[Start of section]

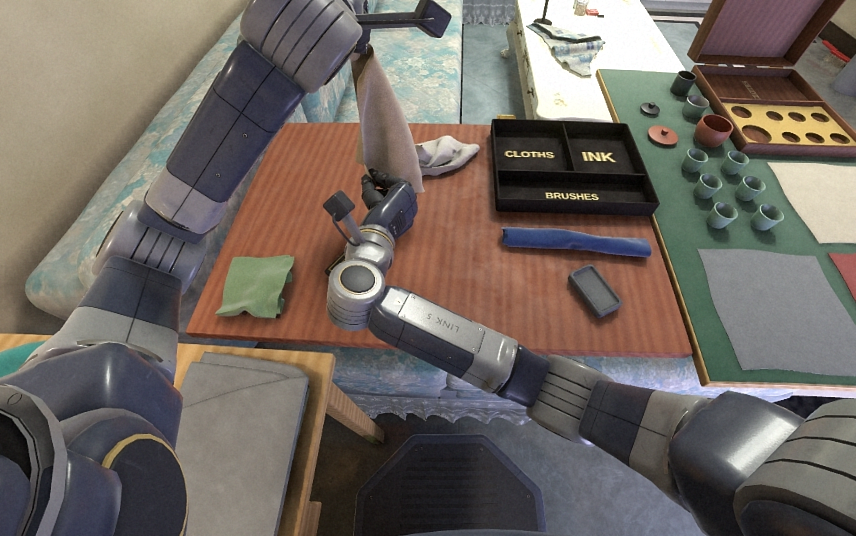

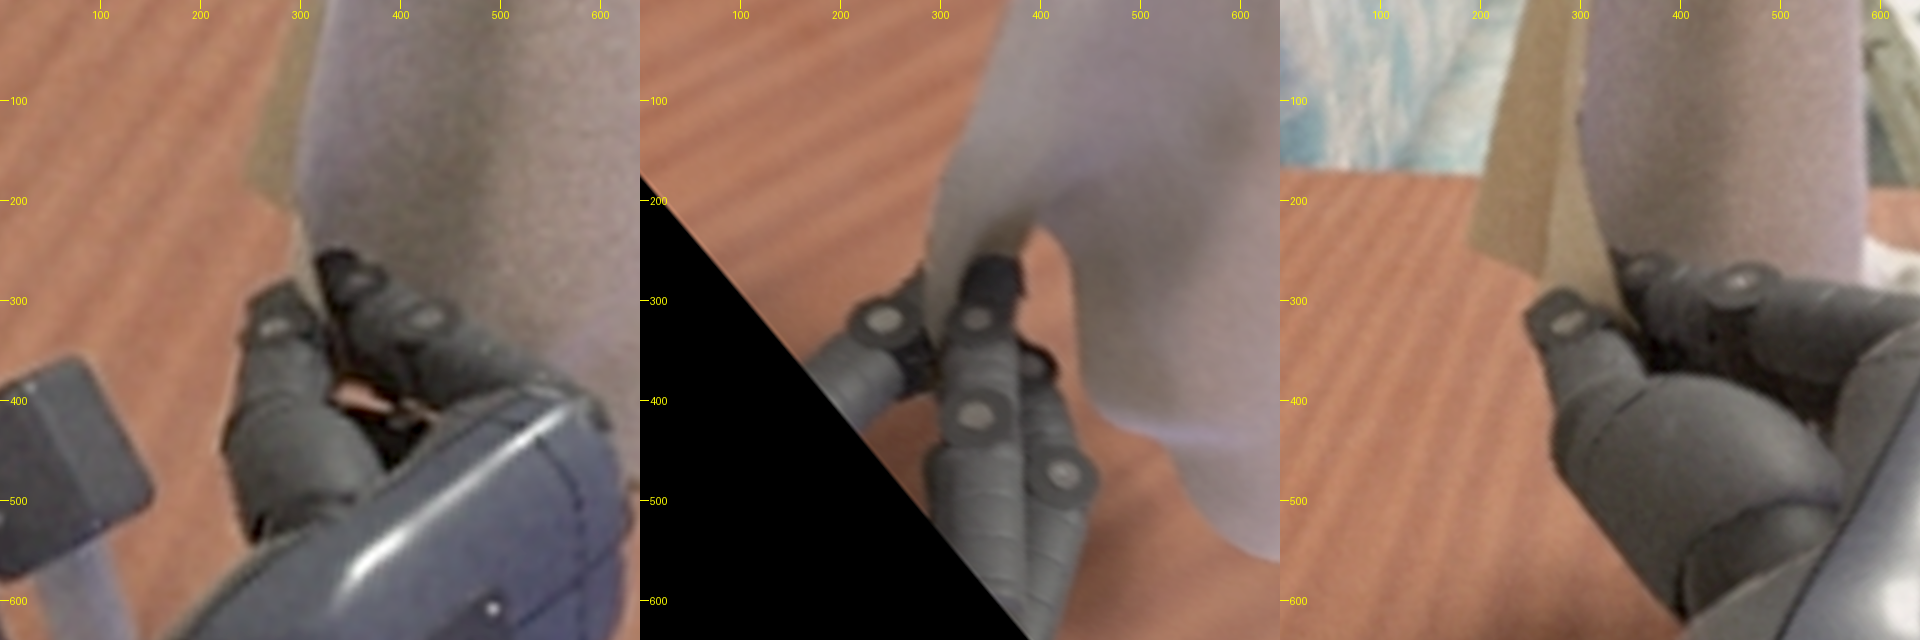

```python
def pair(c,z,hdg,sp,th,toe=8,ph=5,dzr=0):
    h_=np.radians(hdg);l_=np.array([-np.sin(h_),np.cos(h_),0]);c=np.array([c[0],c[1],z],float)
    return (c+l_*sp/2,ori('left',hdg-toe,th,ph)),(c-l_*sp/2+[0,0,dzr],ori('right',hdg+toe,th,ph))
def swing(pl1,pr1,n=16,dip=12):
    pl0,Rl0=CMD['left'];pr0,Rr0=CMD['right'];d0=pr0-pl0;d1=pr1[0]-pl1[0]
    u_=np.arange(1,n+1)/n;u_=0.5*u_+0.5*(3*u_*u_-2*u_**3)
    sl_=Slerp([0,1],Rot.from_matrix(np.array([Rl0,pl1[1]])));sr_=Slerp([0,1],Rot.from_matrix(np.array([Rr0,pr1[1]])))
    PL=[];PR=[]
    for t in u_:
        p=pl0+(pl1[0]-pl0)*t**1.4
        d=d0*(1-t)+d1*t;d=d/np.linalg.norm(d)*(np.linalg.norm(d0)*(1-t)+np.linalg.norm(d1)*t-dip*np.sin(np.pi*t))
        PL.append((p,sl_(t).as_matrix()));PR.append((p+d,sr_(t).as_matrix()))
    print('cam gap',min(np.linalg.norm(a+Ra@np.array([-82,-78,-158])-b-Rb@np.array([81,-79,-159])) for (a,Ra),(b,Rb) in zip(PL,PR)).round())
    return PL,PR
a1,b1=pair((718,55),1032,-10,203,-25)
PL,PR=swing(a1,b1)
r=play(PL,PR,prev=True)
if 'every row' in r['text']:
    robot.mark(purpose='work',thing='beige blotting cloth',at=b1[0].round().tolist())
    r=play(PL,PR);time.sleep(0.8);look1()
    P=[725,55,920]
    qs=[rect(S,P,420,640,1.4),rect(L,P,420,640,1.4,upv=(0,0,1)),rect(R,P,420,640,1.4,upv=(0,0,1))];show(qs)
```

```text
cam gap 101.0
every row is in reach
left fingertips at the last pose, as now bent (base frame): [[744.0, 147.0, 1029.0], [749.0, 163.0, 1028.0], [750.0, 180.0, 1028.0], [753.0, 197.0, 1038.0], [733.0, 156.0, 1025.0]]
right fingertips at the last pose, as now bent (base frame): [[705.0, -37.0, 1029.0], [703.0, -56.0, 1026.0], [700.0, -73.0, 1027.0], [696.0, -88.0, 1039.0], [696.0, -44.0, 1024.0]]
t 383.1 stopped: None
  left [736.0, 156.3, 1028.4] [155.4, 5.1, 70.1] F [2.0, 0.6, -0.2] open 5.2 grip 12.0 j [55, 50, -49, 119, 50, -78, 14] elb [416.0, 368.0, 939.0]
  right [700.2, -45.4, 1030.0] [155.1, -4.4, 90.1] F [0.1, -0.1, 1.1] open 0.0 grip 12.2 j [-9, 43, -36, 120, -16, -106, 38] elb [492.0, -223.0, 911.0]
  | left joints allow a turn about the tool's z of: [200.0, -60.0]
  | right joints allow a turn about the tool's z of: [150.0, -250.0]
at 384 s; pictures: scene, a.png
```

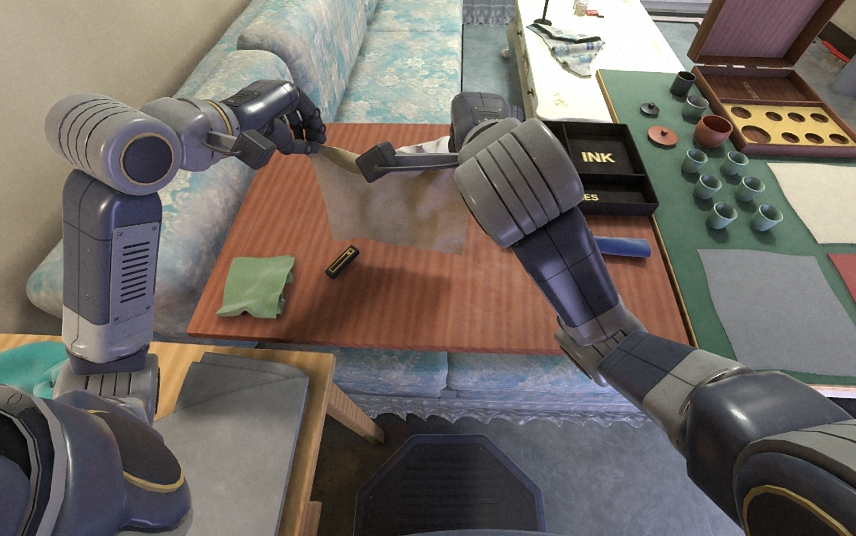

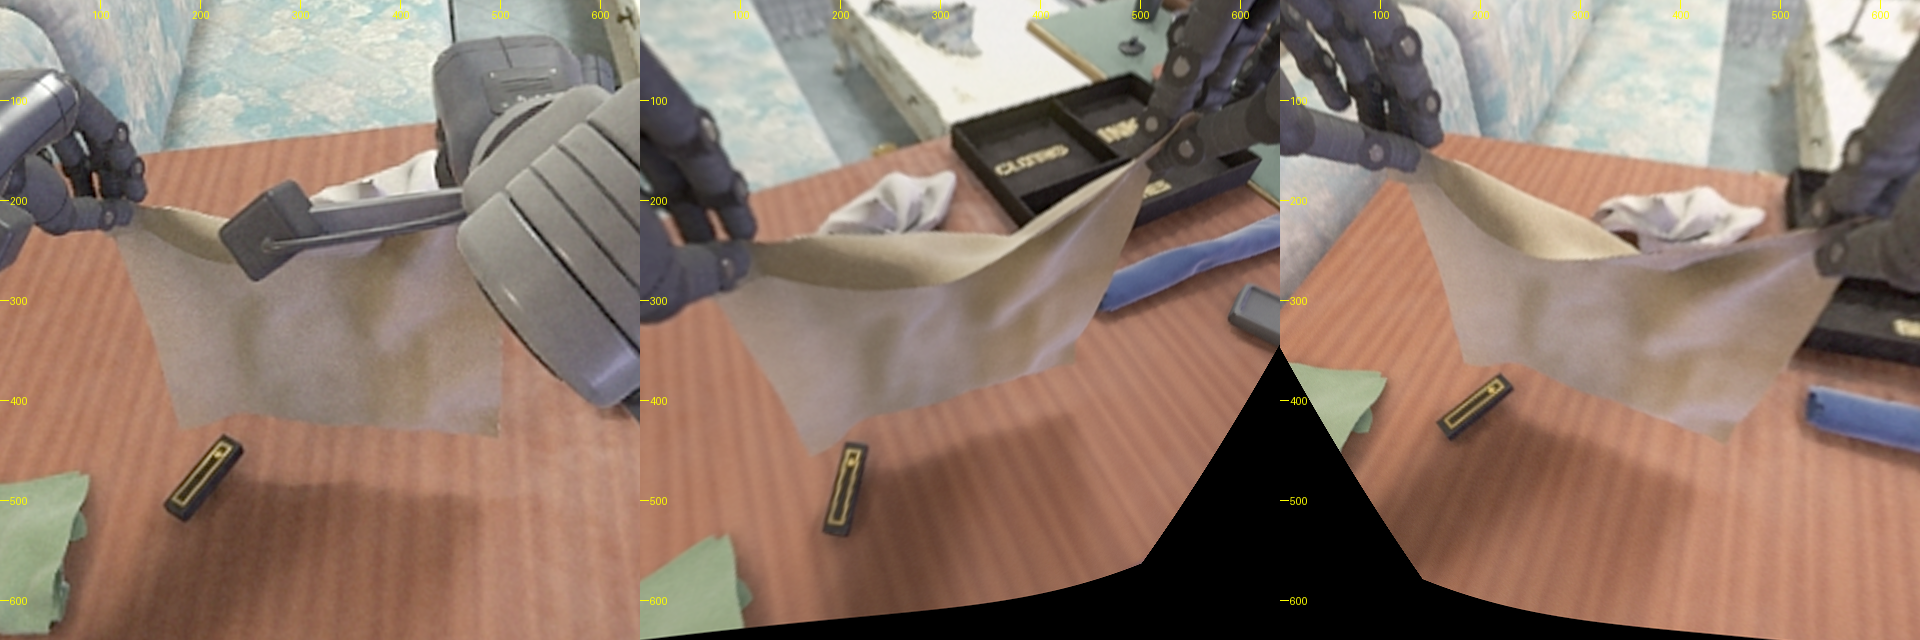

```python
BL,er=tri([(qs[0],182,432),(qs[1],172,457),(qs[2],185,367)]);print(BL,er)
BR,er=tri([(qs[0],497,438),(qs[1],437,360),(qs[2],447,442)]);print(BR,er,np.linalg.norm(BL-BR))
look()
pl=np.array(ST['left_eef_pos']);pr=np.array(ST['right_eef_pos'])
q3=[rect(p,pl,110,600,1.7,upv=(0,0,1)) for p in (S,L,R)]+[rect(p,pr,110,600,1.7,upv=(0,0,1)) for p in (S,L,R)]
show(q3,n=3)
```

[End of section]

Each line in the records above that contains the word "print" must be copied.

    print('cam gap',min(np.linalg.norm(a+Ra@np.array([-82,-78,-158])-b-Rb@np.array([81,-79,-159])) for (a,Ra),(b,Rb) in zip(PL,PR)).round())
BL,er=tri([(qs[0],182,432),(qs[1],172,457),(qs[2],185,367)]);print(BL,er)
BR,er=tri([(qs[0],497,438),(qs[1],437,360),(qs[2],447,442)]);print(BR,er,np.linalg.norm(BL-BR))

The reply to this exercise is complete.